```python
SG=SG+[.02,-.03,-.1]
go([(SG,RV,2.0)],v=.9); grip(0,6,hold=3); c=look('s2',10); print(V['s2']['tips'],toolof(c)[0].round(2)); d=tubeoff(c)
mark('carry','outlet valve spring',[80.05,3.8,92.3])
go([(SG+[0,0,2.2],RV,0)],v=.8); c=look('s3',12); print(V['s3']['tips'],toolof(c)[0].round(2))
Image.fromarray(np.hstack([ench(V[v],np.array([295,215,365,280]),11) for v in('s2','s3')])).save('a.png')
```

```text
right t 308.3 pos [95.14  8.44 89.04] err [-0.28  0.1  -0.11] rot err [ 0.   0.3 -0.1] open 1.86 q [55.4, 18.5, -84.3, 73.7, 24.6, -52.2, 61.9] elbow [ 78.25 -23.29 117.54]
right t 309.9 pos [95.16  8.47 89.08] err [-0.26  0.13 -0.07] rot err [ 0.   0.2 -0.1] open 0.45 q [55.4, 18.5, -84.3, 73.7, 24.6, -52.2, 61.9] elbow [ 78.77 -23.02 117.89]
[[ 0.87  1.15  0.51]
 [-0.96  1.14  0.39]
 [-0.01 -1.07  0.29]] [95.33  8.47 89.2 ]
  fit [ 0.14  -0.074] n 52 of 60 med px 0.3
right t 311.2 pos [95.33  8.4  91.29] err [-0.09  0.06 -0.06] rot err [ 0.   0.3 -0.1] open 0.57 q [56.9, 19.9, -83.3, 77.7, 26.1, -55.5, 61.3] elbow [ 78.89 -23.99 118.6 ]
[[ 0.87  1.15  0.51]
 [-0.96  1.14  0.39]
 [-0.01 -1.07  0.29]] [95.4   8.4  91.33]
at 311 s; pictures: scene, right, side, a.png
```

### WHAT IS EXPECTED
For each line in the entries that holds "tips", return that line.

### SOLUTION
go([(SG,RV,2.0)],v=.9); grip(0,6,hold=3); c=look('s2',10); print(V['s2']['tips'],toolof(c)[0].round(2)); d=tubeoff(c)
go([(SG+[0,0,2.2],RV,0)],v=.8); c=look('s3',12); print(V['s3']['tips'],toolof(c)[0].round(2))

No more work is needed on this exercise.